Controversial embryo screening method improves live birth rates
Preimplantation genetic testing for aneuploidy, or PGT-A, improved in vitro fertilization success rates and guarded against miscarriage, despite guidance suggesting that it is not effective or safe, according to researchers.
Fertility clinics use PGT-A to screen for gross genetic abnormalities in human IVF embryos. While supporters say the treatment is effective and safe, others say randomized clinical trials have not established its safety or efficacy and that patients should not be subjected to it, especially since they have to pay for it.
The Human Fertilisation and Embryology Authority (HFEA) in the United Kingdom agreed that PGT-A’s safety and efficacy have not been established and gave the practice two “red lights” in the past, but recently changed that rating to one red light.
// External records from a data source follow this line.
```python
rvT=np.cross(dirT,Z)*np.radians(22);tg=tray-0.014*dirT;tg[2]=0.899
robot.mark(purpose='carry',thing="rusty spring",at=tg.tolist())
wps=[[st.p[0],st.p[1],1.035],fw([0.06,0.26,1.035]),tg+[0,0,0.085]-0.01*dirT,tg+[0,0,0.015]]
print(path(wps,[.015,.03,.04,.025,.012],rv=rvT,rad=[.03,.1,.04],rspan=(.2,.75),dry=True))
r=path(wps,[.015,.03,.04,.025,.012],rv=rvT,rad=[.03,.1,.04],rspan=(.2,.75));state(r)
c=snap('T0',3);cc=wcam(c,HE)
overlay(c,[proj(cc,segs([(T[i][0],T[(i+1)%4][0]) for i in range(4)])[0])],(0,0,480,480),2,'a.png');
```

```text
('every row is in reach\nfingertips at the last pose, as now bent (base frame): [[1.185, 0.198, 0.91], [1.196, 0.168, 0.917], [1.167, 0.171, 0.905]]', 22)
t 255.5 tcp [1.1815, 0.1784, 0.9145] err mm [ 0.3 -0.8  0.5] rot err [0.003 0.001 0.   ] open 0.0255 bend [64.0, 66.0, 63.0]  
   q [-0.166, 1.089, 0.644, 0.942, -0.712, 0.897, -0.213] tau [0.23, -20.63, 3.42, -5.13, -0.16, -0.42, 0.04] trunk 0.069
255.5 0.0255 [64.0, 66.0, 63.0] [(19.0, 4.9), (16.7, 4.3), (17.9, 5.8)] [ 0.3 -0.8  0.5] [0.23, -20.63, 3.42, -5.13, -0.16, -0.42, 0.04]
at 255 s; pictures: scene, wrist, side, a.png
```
The researchers used freedom of information requests to acquire data from HFEA about PGT-A and non-PGT-A cycle outcomes from 2016 to 2018. The retrospective cohort analysis examined the differences between these groups but without controlling for confounders besides maternal age, which the researchers called the leading known risk factor for chromosome abnormalities. Fresh and frozen transfers were included as well.
“This data will hopefully aid the HFEA in their continual surveillance of the ‘red traffic light’ guidance that currently states there is no evidence that PGT-A is effective or safe,” author Darren Griffin, PhD, professor of genetics at the University of Kent, said in a press release.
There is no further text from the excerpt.